Не обращая внимания на эти угрозы, Ивона взяли в кольцо и бросились на него по сигналу, данному шепотом:
– Кыш! Кыш! К точильщику!
V
Найдя комнату друга пустой, Пьер Кожоль, сказали мы, тотчас же вспомнил о поручении Ивона Бералека, которое тот дал, уходя из гостиницы «Страус».
– Если я завтра утром не вернусь, отправляйся на поиски – или освободить меня из западни, которую мне могу приготовить, или отмстить за мою смерть.

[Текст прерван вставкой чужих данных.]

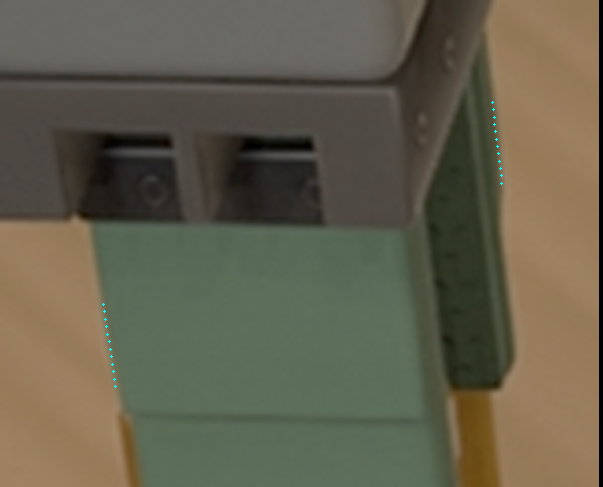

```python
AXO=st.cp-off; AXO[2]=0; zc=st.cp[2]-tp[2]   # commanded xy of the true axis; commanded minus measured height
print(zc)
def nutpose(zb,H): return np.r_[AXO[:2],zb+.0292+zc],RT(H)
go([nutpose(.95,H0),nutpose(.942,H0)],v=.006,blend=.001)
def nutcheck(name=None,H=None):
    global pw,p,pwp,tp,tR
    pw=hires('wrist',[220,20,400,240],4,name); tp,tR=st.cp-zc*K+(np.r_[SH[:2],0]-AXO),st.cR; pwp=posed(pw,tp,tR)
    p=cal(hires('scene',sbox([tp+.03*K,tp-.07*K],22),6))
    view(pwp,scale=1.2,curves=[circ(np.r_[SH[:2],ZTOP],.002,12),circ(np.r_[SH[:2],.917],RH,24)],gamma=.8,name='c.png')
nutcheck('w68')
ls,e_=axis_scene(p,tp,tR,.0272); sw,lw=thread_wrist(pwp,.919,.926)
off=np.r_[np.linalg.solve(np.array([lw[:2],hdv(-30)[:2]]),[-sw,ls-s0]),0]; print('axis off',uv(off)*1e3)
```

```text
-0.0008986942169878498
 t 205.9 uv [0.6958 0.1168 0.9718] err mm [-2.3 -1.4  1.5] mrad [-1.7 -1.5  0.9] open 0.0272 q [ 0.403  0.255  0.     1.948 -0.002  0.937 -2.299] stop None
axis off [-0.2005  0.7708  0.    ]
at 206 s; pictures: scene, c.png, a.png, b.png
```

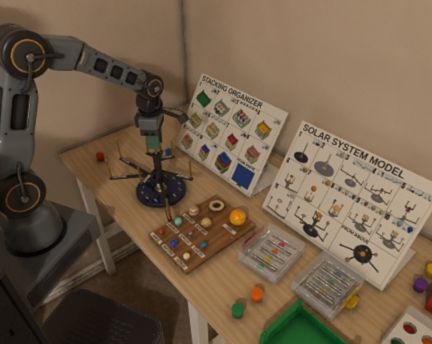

Граф Кожоль вернулся в свою комнату и быстро переоделся в костюм работника. Он спрятал пистолет под куртку и запасся крепкой дубиной, которой, как всякий бретонец, умел отлично владеть.
– Итак, в поход, Собачий Нос! – сказал он себе.

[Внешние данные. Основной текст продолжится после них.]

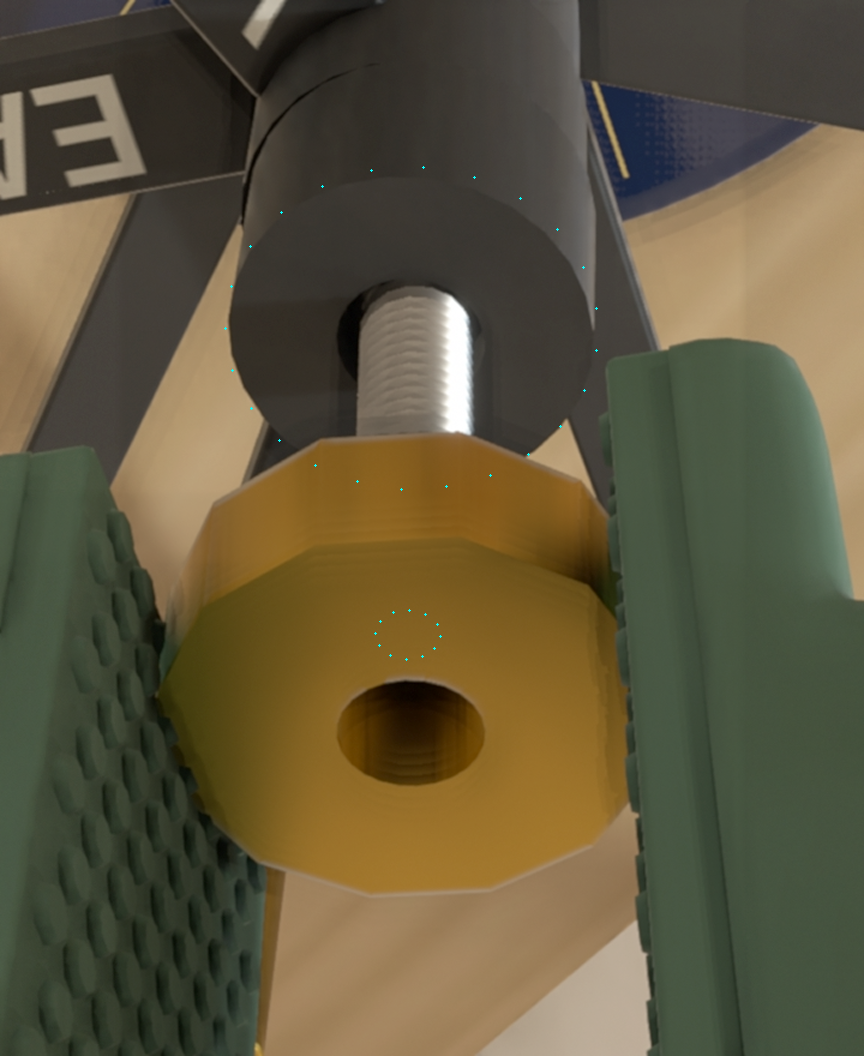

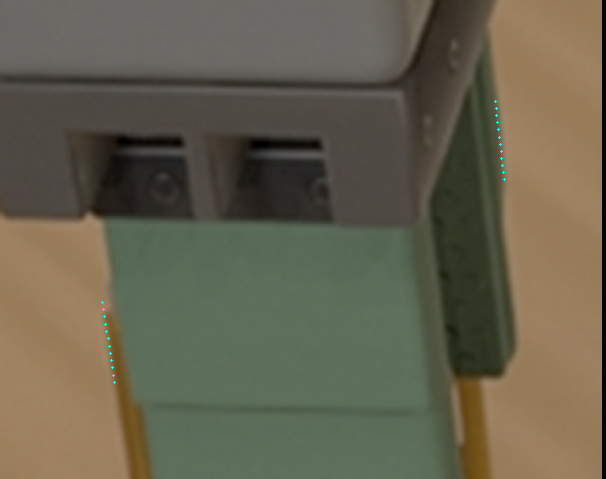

Страх не давал Жавалю сомкнуть глаз. С самого раннего утра трепещущий трактирщик поместился на стуле в своей передней и, вытянув нос, глазами впившись в ряд колокольчиков от разных комнат, четыре часа терпеливо ожидал звона колокольчика из № 12-го, чтоб вскочить при первом зове своего страшного жильца.
Следя за колокольчиками, трус предавался таким грустным размышлениям:
«Я бы охотно прокричал: „Да здравствует Республика!“ – но если тигр спит, то он может рассвирепеть при неожиданном пробуждении. Вот уж восемь часов… А долго же спять в полиции!.. Остался ли этот палач доволен моим бордосским? Я помню, что разбавил несколько бутылок для иностранных путешественников: лишь бы ему не попалась одна из них! И каково подумать, что у меня нет других постояльцев, кроме этого полицейского шпиона! Все разбежались от моих патриотических криков! Если этот кошмар продолжится, то я разорен в прах!»

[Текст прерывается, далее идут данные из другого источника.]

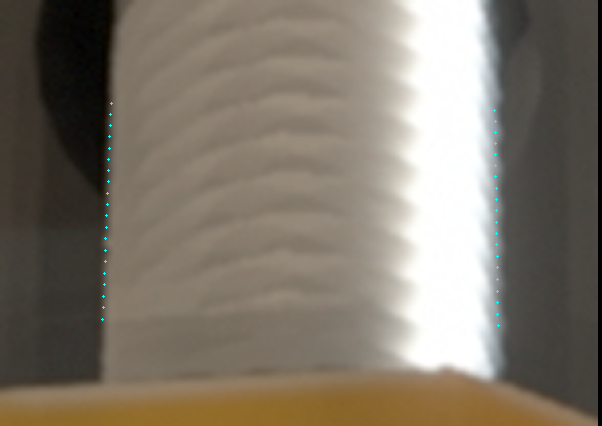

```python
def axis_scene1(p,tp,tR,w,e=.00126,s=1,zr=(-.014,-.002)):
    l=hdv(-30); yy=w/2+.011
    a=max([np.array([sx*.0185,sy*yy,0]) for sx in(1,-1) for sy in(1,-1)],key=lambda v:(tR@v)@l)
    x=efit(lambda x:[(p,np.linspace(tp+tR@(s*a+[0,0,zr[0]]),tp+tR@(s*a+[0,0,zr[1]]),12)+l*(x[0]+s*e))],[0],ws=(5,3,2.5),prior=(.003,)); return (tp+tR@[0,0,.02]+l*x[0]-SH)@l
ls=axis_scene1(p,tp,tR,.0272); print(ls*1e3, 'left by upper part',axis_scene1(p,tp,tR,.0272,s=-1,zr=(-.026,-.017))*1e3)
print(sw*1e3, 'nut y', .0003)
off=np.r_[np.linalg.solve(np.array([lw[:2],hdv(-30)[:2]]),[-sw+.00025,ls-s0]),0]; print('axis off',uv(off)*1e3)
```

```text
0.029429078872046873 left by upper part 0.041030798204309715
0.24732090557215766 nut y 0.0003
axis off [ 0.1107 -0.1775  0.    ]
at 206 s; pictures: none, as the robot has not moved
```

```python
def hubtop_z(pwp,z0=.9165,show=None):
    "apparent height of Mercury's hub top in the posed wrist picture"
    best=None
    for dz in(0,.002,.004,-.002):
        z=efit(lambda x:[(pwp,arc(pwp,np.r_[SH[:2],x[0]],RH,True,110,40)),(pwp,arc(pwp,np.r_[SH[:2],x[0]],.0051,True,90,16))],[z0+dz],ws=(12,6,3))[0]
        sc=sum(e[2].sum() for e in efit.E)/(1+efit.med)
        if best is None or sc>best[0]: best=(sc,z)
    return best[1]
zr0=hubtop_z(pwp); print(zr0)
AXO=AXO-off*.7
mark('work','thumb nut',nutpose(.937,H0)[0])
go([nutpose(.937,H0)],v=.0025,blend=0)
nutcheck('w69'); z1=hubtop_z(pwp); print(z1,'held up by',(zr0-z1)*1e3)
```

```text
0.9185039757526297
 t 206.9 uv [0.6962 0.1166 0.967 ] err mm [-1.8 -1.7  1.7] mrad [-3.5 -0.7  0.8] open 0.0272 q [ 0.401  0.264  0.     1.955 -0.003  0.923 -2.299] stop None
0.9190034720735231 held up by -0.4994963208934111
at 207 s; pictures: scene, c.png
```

Несмотря на свое отчаяние Жаваль имел одно утешение.
«Ба! – рассуждал он. – По-моему, все-таки лучше разориться, чем быть расстрелянным. Да наконец, я укрощу этого свирепого зверя своим усердием, предупредительностью, а особенно дешевизной моего заведения», – прибавил он с глубоким вздохом, при воспоминании о принятом обязательстве отказаться от обдирания путешественников.
Потому читателю понятно волнение Жаваля, когда он увидел сходящего с лестницы постояльца, чье пробуждение он караулил с таким страхом.